The emergency exists because of the impasse in contract negotiations between the Detroit Medical Center and the Wayne State University School of Medicine.
"The highest levels of political authority and moral authority must be immediately exercised to resolve this situation that affects the entire state of Michigan," said MSMS president Paul O. Farr, MD, a Grand Rapids gastroenterologist.
For more than a quarter of a century, WSU and the DMC have worked together to offer nearly 70 residency training programs to provide graduate medical education to young physicians who have completed medical school. This year, the DMC is objecting to the medical school's traditional partnerships with a dozen other health care institutions and the ability of WSU faculty physicians to offer clinical services to support the medical school's academic and access missions.
"This is not a test of wills or a political game to be played between a hospital administrator and a group of physician educators," Doctor Farr said. "This impasse has catastrophic implications for our whole state."
"These physician training programs have been and will continue to be critical to supplying our state with the high quality physicians we need in both urban and rural areas of our state," Doctor Farr said. "I cannot say it too strongly; health care in our state will be devastated without them."
All physicians who complete medical school also must complete a hospital-based residency training program for one to seven years, depending on specialty, before going into medical practice.
If the two sides cannot reach an agreement by December 31, it is possible that both the hospital and the medical school could lose approval by the Accreditation Council for Graduate Medical Education (ACGME) to offer the residency training programs. Without ACGME accreditation, the physician training programs would be defunct.
"A study by MSMS in 2005 shows that Michigan will have a deficit of 6,000 physicians by 2020 under the best of circumstances," Doctor Farr said. "I hate to imagine the access problems our patients will have if we lose the DMC/WSU training programs."
"The best way to attract a physician to a local community is to educate that physician in the state of Michigan," Doctor Farr said. "About 60 percent of Wayne's medical school graduates stay in Michigan. Nearly every county in Michigan has a Wayne State grad, and 16 counties have 200 or more."
Doctor Farr pointed out that WSU residents, under faculty physician supervision, provide 80 percent of the care for Medicaid patients and the working poor.
"Access would be devastated," Doctor Farr said. "Immediate patient care would be in shambles."
In addition to the loss of the health care access "safety net" of resident physicians to care for patients in the city of Detroit and the loss of future physicians across Michigan, also at stake in the contract negotiations is the ability to attract leading medical educators and researchers to the medical school, which currently is ranked among the top 20 percent of medical schools nationally.

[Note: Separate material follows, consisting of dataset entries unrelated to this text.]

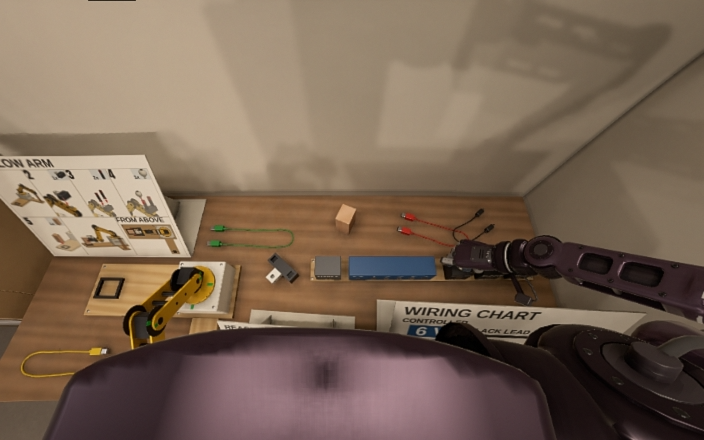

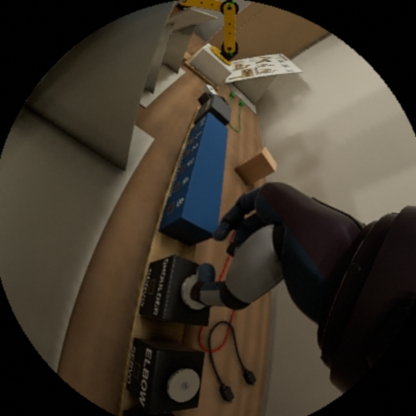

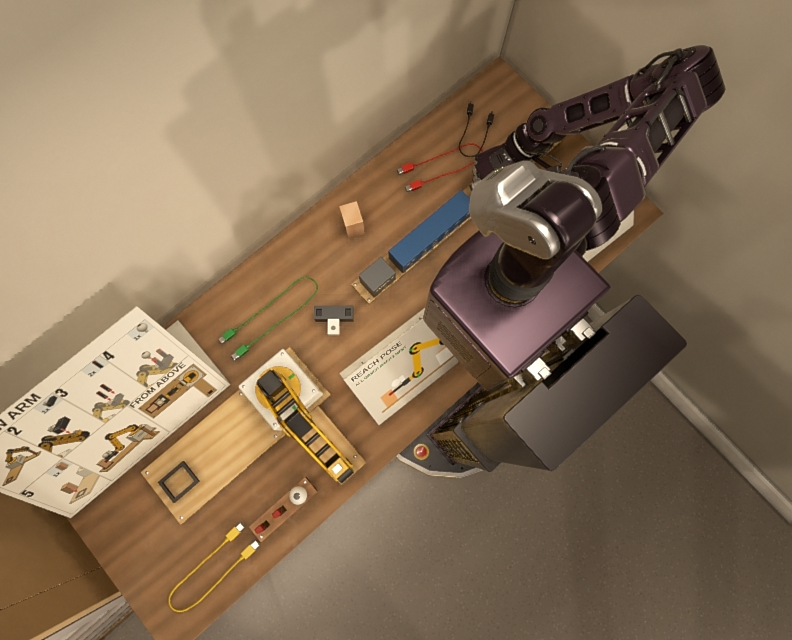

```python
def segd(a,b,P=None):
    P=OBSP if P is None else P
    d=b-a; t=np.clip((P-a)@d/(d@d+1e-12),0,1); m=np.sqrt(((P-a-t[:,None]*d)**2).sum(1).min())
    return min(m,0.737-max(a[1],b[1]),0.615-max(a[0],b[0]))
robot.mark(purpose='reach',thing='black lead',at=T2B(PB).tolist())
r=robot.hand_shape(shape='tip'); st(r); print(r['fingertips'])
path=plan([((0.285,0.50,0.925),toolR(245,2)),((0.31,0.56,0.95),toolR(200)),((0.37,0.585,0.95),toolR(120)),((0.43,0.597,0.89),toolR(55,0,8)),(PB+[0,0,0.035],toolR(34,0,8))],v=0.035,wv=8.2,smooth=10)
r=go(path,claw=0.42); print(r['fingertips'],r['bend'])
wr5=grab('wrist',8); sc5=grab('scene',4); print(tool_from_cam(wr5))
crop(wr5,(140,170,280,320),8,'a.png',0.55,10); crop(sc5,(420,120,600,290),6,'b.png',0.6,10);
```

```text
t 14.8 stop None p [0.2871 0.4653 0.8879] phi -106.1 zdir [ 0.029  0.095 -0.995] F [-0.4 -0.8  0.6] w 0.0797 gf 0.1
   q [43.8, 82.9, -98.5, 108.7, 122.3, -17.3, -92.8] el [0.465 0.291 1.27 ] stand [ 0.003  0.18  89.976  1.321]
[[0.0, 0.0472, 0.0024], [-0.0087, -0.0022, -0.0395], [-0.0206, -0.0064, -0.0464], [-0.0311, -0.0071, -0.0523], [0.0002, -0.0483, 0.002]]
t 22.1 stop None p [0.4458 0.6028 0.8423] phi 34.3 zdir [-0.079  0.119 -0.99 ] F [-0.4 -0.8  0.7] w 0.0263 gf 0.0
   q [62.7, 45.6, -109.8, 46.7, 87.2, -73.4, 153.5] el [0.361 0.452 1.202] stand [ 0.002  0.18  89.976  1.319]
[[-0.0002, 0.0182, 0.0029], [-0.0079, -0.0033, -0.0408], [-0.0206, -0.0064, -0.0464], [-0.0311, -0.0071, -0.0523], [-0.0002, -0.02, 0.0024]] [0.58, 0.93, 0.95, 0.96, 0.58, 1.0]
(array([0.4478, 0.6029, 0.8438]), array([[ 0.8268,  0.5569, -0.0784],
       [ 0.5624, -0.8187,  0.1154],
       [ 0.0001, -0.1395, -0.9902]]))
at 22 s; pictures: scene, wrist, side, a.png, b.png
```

Earlier this year, an orthopedic surgery residency training program between DMC and WSU was destroyed through a similar impasse and the young physicians were scattered to other programs in Michigan and across the United States. DMC retained the graduate medical education funding after the program's termination, rather than allowing the money to follow the residents to other orthopedic residency training programs. Michigan will suffer from the loss of these specialists.
"We hope the demise of the DMC/WSU orthopedic residency program is not an indication of things to come," Doctor Farr said. "In all of this, the greater good must be paramount, not just control by one institution."
All of the nearly 1,000 physicians-in-training in the DMC/WSU residency programs are members of the Michigan State Medical Society and Wayne County Medical Society of Southeast Michigan.